From my current understanding, the cell-share pass does not make sharing decisions with any timing information. This results in the pass often sharing cells in a way that can reduce the max frequency of a design. For example, because of how AMC implements 2D memories right now, accesses to these memories can often be the critical timing path for our designs. Along this path there are several adders and shifters which compile to about 5-6 levels of LUT logic. If some of these adders are shared in cell-share then additional muxes are added which increases the number of levels of logic on the critical timing path.

Ideally, cell-share should have a model of timing, take in an argument for the target frequency, and use those in conjunction to make better decisions about sharing. Obviously the hard part of this is the timing model, so I'm wondering if there's some stop gap for now where we just have some heuristic based on how many operations are chained together and assign some values to come up with a chain length. We can then set a cutoff to prevent sharing for chains above a certain length. This length with also need to take into account the size of the operators in the path, as a 4 bit adder will have less propagation delay than a 32 bit adder.

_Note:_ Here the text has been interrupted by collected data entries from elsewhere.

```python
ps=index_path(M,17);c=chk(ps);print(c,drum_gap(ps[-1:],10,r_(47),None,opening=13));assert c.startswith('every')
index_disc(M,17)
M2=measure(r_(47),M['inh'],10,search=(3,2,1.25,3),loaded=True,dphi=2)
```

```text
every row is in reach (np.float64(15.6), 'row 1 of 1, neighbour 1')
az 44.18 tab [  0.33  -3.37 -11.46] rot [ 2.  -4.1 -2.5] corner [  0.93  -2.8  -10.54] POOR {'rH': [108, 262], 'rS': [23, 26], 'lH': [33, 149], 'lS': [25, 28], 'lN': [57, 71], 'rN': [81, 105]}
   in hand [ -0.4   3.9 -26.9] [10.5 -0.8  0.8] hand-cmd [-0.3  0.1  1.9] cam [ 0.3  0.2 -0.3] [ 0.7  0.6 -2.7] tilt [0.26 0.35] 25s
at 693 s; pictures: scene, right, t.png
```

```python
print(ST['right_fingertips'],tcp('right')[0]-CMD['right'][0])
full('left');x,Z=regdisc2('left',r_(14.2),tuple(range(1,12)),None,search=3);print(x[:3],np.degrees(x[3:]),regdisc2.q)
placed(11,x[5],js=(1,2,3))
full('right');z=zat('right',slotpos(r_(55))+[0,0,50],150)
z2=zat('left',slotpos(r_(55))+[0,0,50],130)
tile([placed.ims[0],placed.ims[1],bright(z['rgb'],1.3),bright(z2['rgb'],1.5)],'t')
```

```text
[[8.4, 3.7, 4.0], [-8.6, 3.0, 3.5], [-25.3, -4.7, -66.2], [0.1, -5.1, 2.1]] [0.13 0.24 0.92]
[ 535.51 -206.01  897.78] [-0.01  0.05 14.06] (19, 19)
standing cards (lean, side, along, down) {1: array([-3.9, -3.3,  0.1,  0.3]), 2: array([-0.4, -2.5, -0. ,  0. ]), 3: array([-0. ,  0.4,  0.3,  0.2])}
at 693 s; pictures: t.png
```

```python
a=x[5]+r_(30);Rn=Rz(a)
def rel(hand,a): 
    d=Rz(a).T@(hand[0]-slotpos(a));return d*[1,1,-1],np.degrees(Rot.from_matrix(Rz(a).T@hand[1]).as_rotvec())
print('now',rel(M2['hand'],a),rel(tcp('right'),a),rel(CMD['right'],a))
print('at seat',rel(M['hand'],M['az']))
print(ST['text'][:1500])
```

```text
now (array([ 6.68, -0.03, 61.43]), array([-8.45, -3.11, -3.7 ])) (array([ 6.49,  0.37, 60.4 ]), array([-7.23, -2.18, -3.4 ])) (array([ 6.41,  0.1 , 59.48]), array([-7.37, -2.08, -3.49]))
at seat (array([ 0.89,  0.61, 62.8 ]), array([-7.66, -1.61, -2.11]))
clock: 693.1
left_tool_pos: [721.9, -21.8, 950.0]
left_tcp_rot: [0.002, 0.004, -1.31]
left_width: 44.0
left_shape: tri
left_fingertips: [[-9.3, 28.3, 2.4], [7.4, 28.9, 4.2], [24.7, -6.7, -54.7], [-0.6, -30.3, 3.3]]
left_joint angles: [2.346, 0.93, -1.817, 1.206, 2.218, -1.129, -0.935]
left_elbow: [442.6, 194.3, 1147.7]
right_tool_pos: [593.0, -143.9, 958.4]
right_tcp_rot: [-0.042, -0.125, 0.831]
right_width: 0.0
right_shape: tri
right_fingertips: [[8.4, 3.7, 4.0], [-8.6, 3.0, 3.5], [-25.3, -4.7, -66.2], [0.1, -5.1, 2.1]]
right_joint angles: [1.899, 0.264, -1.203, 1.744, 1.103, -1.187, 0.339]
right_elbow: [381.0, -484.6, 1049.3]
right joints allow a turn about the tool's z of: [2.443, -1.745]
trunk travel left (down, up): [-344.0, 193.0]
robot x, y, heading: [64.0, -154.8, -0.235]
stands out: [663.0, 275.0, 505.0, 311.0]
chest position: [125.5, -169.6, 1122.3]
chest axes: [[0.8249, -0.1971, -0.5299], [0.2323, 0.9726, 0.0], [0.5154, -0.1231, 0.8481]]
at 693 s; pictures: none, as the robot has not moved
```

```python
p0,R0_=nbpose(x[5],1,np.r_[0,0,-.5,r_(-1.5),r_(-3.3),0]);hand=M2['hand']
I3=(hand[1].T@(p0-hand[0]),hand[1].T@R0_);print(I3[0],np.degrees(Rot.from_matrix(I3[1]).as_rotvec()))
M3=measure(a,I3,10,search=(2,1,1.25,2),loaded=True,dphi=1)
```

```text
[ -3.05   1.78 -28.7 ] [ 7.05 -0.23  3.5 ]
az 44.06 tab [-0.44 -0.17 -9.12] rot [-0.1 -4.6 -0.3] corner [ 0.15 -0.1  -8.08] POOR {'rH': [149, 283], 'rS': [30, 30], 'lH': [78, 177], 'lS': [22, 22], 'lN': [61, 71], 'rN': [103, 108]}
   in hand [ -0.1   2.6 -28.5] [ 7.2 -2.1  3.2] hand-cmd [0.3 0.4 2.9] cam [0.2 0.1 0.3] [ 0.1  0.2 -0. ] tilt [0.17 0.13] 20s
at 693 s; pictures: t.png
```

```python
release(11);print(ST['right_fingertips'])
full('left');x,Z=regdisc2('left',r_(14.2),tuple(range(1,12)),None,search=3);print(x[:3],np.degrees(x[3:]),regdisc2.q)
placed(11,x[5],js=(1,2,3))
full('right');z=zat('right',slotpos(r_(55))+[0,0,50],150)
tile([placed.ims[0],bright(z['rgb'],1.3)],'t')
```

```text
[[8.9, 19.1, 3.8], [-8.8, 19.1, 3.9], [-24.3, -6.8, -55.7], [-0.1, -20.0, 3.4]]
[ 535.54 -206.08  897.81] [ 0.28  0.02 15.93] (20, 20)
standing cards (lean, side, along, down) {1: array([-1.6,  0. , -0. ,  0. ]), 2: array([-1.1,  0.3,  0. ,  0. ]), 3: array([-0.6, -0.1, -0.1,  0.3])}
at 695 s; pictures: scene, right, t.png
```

If anyone is interested in taking this on, I can provide some examples where this is an issue. For now, turning off sharing doesn't hurt our resource utilization that much (as most of our designs are highly pipelined), so this isn't really on the critical path for AMC but I thought it would still be good to write this issue down somewhere.

calebmkim commented 3 weeks ago

Right now, there is a very basic hueristic you can use using the syntax: -x cell-share:bounds=x,y,z. x denotes the number of times you can share a given combinational cell (e.g., adders, subtracters, etc.), y for registers, and z for all other cells. So if you do -x cell-share:bounds=1,4,-1, it means you can't share any combinational cells, each register can be shared at most four times, and all other cells are shared as much as possible.

But, as you point out, this heuristic doesn't look at the data path/chains of the cells that are being shared, which is what is important for critical path.

I think I could take this on, but maybe in a couple weeks-- there's a bunch of other optimization related stuff I'm also working on rn. (And it seems like this isn't super urgent for you currently).